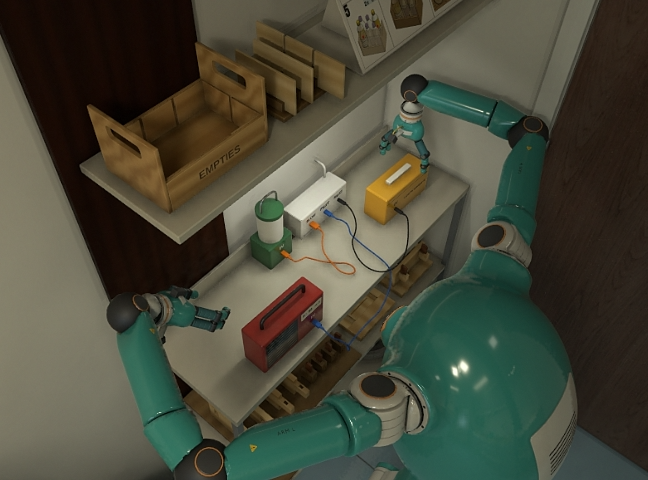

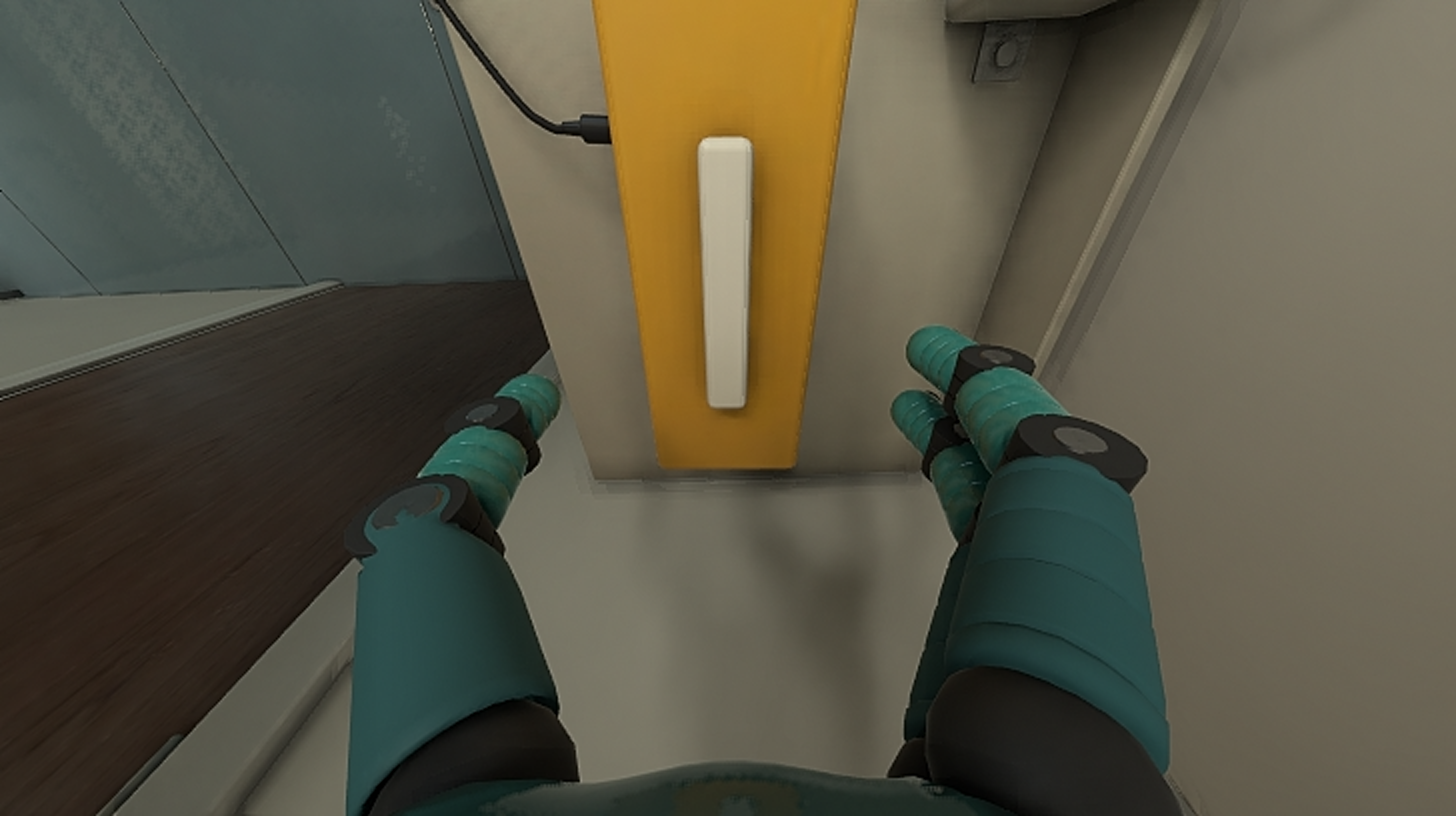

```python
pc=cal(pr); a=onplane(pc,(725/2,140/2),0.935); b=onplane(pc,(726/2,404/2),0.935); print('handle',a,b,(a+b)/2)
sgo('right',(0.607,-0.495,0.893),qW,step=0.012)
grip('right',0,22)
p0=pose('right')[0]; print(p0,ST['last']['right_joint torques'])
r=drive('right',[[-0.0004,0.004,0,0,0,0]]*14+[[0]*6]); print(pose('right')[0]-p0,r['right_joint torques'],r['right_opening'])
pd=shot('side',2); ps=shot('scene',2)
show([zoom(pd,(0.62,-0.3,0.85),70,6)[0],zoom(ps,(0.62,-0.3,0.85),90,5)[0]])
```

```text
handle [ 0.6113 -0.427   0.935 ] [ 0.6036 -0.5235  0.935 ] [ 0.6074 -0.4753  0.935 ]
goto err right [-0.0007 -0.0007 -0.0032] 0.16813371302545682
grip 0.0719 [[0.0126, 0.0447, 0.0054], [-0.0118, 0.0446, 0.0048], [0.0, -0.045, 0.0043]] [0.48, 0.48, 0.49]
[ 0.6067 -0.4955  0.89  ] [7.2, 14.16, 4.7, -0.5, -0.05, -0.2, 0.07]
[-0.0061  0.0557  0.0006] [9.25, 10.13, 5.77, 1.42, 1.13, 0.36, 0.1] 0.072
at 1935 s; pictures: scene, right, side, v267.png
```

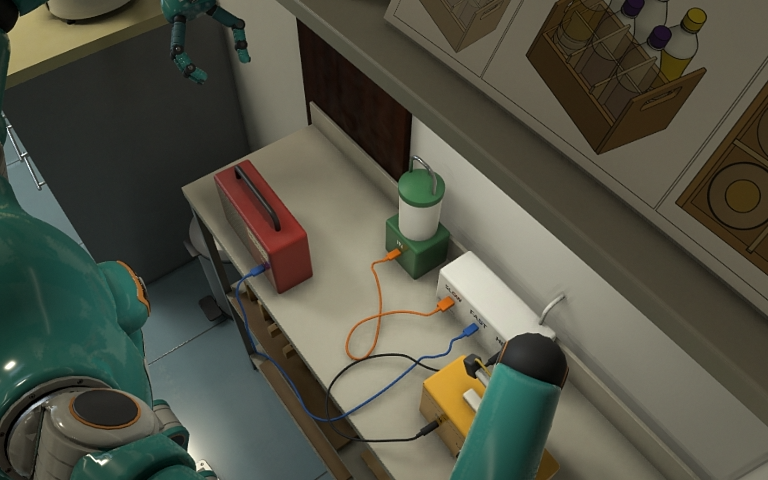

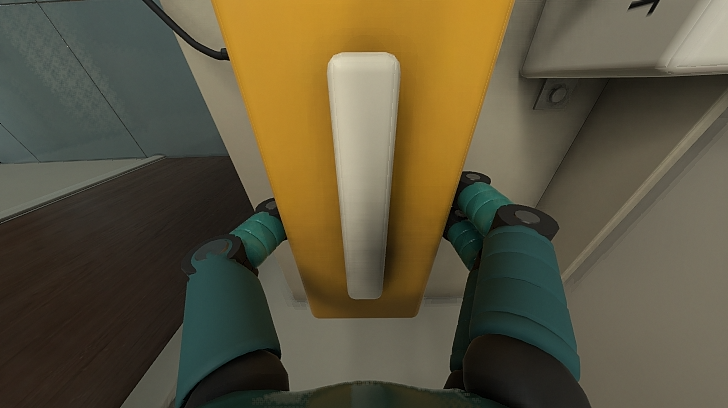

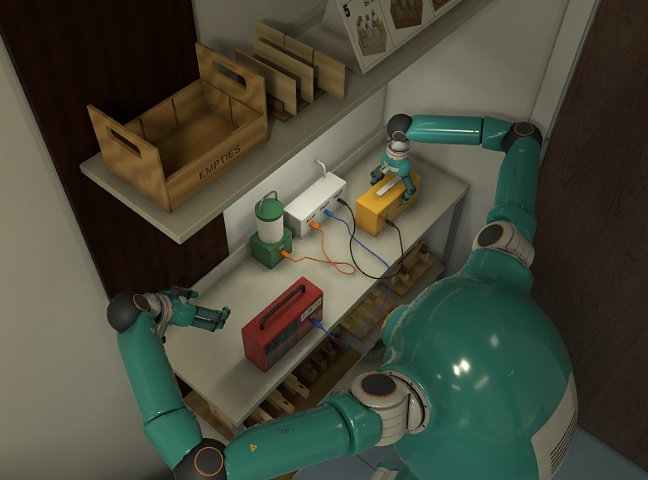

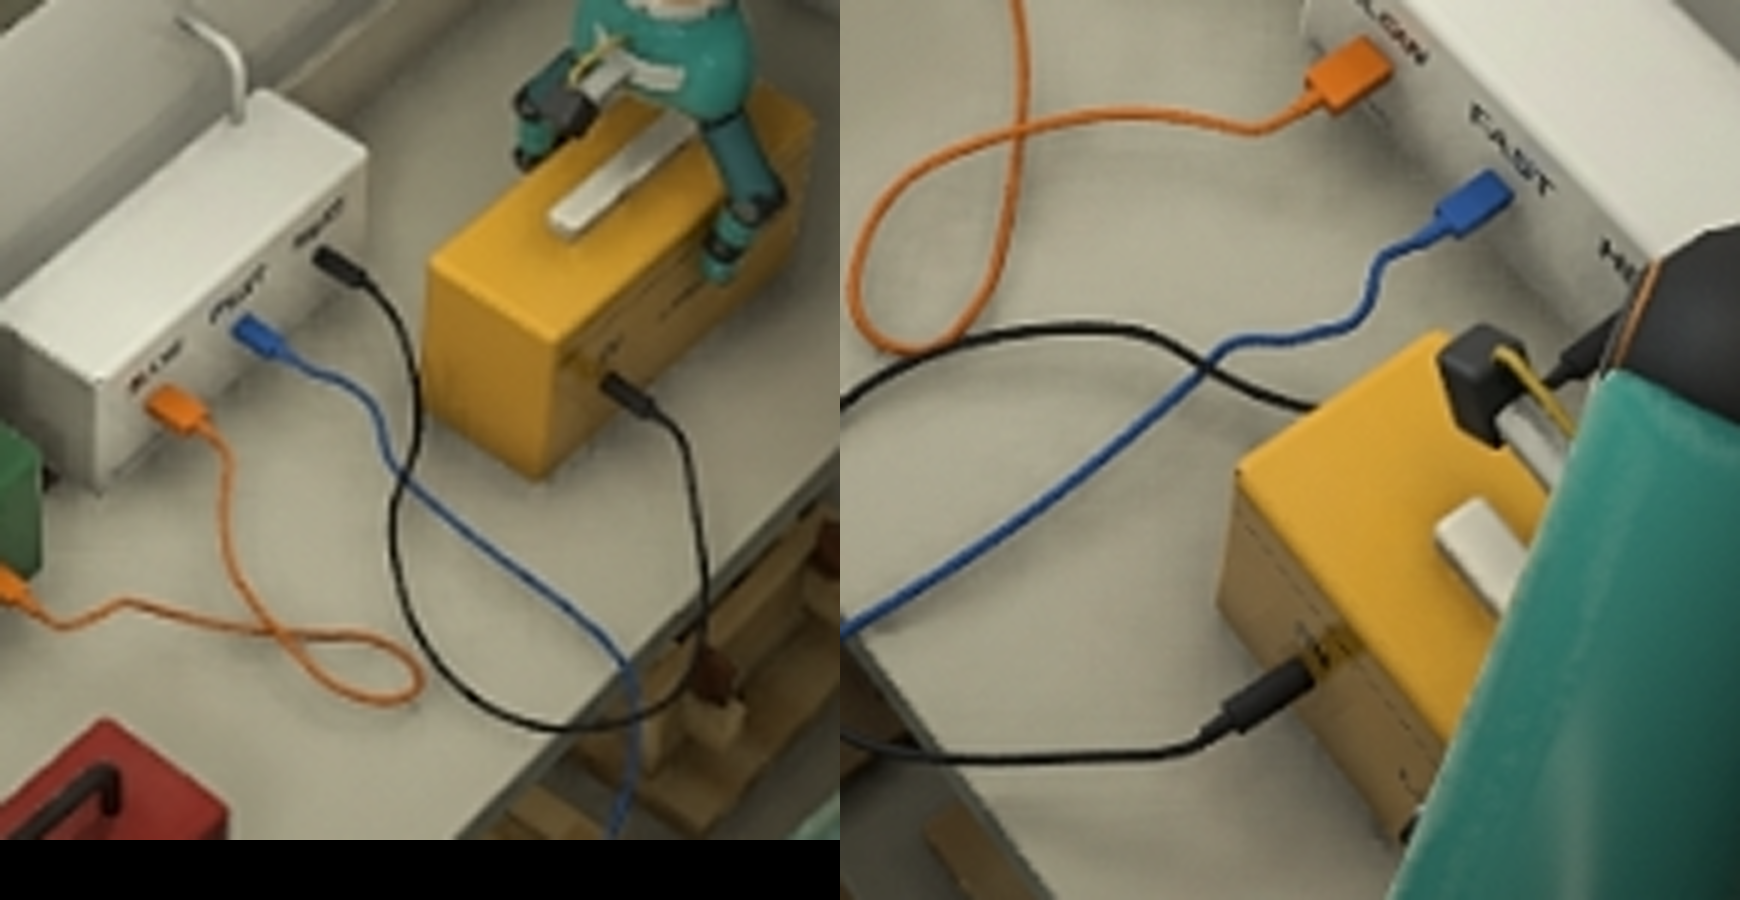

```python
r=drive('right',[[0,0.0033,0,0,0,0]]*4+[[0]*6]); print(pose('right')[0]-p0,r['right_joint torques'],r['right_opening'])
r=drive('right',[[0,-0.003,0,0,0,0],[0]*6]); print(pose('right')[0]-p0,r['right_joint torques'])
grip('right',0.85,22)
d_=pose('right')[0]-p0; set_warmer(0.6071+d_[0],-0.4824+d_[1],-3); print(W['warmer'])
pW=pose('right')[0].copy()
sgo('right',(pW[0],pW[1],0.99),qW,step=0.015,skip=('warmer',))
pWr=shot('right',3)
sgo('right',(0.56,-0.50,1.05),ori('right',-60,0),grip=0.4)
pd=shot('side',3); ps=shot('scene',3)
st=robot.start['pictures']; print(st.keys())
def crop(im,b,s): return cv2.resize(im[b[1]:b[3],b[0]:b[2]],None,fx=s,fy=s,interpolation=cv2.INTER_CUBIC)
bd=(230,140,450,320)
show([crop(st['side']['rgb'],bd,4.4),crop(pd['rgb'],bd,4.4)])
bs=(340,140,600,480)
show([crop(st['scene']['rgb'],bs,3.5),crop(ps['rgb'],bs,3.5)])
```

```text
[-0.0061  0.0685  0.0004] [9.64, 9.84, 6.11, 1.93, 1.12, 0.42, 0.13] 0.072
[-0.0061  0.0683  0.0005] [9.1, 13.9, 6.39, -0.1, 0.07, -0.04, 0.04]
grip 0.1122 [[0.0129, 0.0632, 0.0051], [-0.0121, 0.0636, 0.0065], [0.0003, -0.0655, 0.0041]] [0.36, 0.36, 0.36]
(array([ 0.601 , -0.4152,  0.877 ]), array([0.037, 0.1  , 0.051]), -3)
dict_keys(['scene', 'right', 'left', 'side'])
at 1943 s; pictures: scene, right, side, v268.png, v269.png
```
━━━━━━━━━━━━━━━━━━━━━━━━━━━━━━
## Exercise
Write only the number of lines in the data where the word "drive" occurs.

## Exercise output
3